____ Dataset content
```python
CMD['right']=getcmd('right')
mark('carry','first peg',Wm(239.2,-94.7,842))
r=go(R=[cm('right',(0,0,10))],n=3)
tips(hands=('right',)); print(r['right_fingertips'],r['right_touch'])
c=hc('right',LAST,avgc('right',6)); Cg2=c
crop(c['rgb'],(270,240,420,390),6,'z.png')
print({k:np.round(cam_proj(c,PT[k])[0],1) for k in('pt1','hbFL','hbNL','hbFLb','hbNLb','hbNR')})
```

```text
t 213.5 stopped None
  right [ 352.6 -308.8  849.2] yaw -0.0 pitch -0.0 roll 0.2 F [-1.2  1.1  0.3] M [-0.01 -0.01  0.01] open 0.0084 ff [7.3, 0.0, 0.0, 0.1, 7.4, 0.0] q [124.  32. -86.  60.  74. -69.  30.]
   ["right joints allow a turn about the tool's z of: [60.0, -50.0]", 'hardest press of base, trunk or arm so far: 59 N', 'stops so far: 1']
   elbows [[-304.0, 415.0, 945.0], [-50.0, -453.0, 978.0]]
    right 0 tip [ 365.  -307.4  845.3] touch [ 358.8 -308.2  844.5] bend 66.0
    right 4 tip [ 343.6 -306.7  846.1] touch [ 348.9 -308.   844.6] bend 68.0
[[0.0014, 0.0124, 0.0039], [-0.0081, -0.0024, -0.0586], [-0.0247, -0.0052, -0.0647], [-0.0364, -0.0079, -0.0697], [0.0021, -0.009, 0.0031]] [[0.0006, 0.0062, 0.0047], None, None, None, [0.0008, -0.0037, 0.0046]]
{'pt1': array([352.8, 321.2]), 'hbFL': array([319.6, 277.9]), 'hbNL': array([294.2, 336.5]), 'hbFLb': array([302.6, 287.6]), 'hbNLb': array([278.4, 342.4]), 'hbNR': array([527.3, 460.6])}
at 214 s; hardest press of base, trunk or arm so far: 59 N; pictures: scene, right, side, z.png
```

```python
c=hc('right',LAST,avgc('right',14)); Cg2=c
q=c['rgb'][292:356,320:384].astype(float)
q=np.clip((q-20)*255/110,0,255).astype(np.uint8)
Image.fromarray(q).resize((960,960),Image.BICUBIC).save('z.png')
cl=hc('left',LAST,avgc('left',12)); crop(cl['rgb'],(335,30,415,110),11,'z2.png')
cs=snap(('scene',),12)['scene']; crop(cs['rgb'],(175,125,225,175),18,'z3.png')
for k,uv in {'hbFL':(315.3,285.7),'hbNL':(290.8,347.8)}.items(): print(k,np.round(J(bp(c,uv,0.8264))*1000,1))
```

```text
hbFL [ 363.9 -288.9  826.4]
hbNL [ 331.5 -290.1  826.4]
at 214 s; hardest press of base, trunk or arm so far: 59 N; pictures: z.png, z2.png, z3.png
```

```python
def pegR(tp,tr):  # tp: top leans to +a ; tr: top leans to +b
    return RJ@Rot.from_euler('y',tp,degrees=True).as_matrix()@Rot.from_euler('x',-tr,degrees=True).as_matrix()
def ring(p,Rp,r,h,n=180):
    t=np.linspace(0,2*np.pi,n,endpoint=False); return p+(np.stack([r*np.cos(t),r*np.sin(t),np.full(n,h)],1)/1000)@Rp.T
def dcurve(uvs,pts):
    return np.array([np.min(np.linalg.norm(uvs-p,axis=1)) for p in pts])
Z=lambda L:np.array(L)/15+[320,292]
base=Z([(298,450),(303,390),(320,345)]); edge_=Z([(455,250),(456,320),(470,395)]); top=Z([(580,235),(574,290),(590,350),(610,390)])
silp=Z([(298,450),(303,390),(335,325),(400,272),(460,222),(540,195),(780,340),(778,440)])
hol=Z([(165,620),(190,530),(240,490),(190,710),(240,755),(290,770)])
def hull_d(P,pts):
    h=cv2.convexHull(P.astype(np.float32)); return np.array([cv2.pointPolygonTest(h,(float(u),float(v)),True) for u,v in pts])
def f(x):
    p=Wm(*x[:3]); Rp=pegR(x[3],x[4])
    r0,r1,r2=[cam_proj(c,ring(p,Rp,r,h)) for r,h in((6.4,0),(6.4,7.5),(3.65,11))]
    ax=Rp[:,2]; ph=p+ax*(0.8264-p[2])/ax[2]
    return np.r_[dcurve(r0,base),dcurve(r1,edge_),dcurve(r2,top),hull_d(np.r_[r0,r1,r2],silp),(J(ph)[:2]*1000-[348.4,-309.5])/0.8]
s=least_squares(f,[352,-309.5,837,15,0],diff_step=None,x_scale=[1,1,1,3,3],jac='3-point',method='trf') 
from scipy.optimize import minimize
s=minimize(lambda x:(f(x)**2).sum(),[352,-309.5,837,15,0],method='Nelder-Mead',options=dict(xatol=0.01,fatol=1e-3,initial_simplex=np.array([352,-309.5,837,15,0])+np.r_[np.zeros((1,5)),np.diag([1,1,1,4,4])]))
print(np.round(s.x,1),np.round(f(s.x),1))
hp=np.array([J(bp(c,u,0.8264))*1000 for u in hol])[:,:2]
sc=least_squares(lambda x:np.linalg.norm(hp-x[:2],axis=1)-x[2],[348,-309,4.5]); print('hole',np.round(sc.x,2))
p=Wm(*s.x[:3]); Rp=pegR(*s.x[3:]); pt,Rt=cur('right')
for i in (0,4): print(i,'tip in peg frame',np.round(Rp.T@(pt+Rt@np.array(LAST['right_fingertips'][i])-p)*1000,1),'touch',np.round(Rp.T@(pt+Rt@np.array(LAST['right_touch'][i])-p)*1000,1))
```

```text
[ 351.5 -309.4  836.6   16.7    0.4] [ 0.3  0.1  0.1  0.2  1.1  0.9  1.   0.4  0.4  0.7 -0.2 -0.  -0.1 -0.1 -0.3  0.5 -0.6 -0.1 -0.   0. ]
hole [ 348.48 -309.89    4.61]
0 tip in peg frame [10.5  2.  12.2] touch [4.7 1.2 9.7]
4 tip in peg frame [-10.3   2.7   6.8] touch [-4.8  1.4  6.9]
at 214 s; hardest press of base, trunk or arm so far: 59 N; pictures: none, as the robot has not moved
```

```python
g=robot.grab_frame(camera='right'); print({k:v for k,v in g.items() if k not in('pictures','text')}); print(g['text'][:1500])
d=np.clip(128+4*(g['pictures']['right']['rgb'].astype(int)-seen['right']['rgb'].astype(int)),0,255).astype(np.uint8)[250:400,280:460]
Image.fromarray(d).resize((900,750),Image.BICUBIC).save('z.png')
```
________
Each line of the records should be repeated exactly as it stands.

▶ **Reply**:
```python
CMD['right']=getcmd('right')
mark('carry','first peg',Wm(239.2,-94.7,842))
r=go(R=[cm('right',(0,0,10))],n=3)
tips(hands=('right',)); print(r['right_fingertips'],r['right_touch'])
c=hc('right',LAST,avgc('right',6)); Cg2=c
crop(c['rgb'],(270,240,420,390),6,'z.png')
print({k:np.round(cam_proj(c,PT[k])[0],1) for k in('pt1','hbFL','hbNL','hbFLb','hbNLb','hbNR')})
```

```text
t 213.5 stopped None
  right [ 352.6 -308.8  849.2] yaw -0.0 pitch -0.0 roll 0.2 F [-1.2  1.1  0.3] M [-0.01 -0.01  0.01] open 0.0084 ff [7.3, 0.0, 0.0, 0.1, 7.4, 0.0] q [124.  32. -86.  60.  74. -69.  30.]
   ["right joints allow a turn about the tool's z of: [60.0, -50.0]", 'hardest press of base, trunk or arm so far: 59 N', 'stops so far: 1']
   elbows [[-304.0, 415.0, 945.0], [-50.0, -453.0, 978.0]]
    right 0 tip [ 365.  -307.4  845.3] touch [ 358.8 -308.2  844.5] bend 66.0
    right 4 tip [ 343.6 -306.7  846.1] touch [ 348.9 -308.   844.6] bend 68.0
[[0.0014, 0.0124, 0.0039], [-0.0081, -0.0024, -0.0586], [-0.0247, -0.0052, -0.0647], [-0.0364, -0.0079, -0.0697], [0.0021, -0.009, 0.0031]] [[0.0006, 0.0062, 0.0047], None, None, None, [0.0008, -0.0037, 0.0046]]
{'pt1': array([352.8, 321.2]), 'hbFL': array([319.6, 277.9]), 'hbNL': array([294.2, 336.5]), 'hbFLb': array([302.6, 287.6]), 'hbNLb': array([278.4, 342.4]), 'hbNR': array([527.3, 460.6])}
at 214 s; hardest press of base, trunk or arm so far: 59 N; pictures: scene, right, side, z.png
```

```python
c=hc('right',LAST,avgc('right',14)); Cg2=c
q=c['rgb'][292:356,320:384].astype(float)
q=np.clip((q-20)*255/110,0,255).astype(np.uint8)
Image.fromarray(q).resize((960,960),Image.BICUBIC).save('z.png')
cl=hc('left',LAST,avgc('left',12)); crop(cl['rgb'],(335,30,415,110),11,'z2.png')
cs=snap(('scene',),12)['scene']; crop(cs['rgb'],(175,125,225,175),18,'z3.png')
for k,uv in {'hbFL':(315.3,285.7),'hbNL':(290.8,347.8)}.items(): print(k,np.round(J(bp(c,uv,0.8264))*1000,1))
```

```text
hbFL [ 363.9 -288.9  826.4]
hbNL [ 331.5 -290.1  826.4]
at 214 s; hardest press of base, trunk or arm so far: 59 N; pictures: z.png, z2.png, z3.png
```

```python
def pegR(tp,tr):  # tp: top leans to +a ; tr: top leans to +b
    return RJ@Rot.from_euler('y',tp,degrees=True).as_matrix()@Rot.from_euler('x',-tr,degrees=True).as_matrix()
def ring(p,Rp,r,h,n=180):
    t=np.linspace(0,2*np.pi,n,endpoint=False); return p+(np.stack([r*np.cos(t),r*np.sin(t),np.full(n,h)],1)/1000)@Rp.T
def dcurve(uvs,pts):
    return np.array([np.min(np.linalg.norm(uvs-p,axis=1)) for p in pts])
Z=lambda L:np.array(L)/15+[320,292]
base=Z([(298,450),(303,390),(320,345)]); edge_=Z([(455,250),(456,320),(470,395)]); top=Z([(580,235),(574,290),(590,350),(610,390)])
silp=Z([(298,450),(303,390),(335,325),(400,272),(460,222),(540,195),(780,340),(778,440)])
hol=Z([(165,620),(190,530),(240,490),(190,710),(240,755),(290,770)])
def hull_d(P,pts):
    h=cv2.convexHull(P.astype(np.float32)); return np.array([cv2.pointPolygonTest(h,(float(u),float(v)),True) for u,v in pts])
def f(x):
    p=Wm(*x[:3]); Rp=pegR(x[3],x[4])
    r0,r1,r2=[cam_proj(c,ring(p,Rp,r,h)) for r,h in((6.4,0),(6.4,7.5),(3.65,11))]
    ax=Rp[:,2]; ph=p+ax*(0.8264-p[2])/ax[2]
    return np.r_[dcurve(r0,base),dcurve(r1,edge_),dcurve(r2,top),hull_d(np.r_[r0,r1,r2],silp),(J(ph)[:2]*1000-[348.4,-309.5])/0.8]
s=least_squares(f,[352,-309.5,837,15,0],diff_step=None,x_scale=[1,1,1,3,3],jac='3-point',method='trf') 
from scipy.optimize import minimize
s=minimize(lambda x:(f(x)**2).sum(),[352,-309.5,837,15,0],method='Nelder-Mead',options=dict(xatol=0.01,fatol=1e-3,initial_simplex=np.array([352,-309.5,837,15,0])+np.r_[np.zeros((1,5)),np.diag([1,1,1,4,4])]))
print(np.round(s.x,1),np.round(f(s.x),1))
hp=np.array([J(bp(c,u,0.8264))*1000 for u in hol])[:,:2]
sc=least_squares(lambda x:np.linalg.norm(hp-x[:2],axis=1)-x[2],[348,-309,4.5]); print('hole',np.round(sc.x,2))
p=Wm(*s.x[:3]); Rp=pegR(*s.x[3:]); pt,Rt=cur('right')
for i in (0,4): print(i,'tip in peg frame',np.round(Rp.T@(pt+Rt@np.array(LAST['right_fingertips'][i])-p)*1000,1),'touch',np.round(Rp.T@(pt+Rt@np.array(LAST['right_touch'][i])-p)*1000,1))
```

```text
[ 351.5 -309.4  836.6   16.7    0.4] [ 0.3  0.1  0.1  0.2  1.1  0.9  1.   0.4  0.4  0.7 -0.2 -0.  -0.1 -0.1 -0.3  0.5 -0.6 -0.1 -0.   0. ]
hole [ 348.48 -309.89    4.61]
0 tip in peg frame [10.5  2.  12.2] touch [4.7 1.2 9.7]
4 tip in peg frame [-10.3   2.7   6.8] touch [-4.8  1.4  6.9]
at 214 s; hardest press of base, trunk or arm so far: 59 N; pictures: none, as the robot has not moved
```

```python
g=robot.grab_frame(camera='right'); print({k:v for k,v in g.items() if k not in('pictures','text')}); print(g['text'][:1500])
d=np.clip(128+4*(g['pictures']['right']['rgb'].astype(int)-seen['right']['rgb'].astype(int)),0,255).astype(np.uint8)[250:400,280:460]
Image.fromarray(d).resize((900,750),Image.BICUBIC).save('z.png')
```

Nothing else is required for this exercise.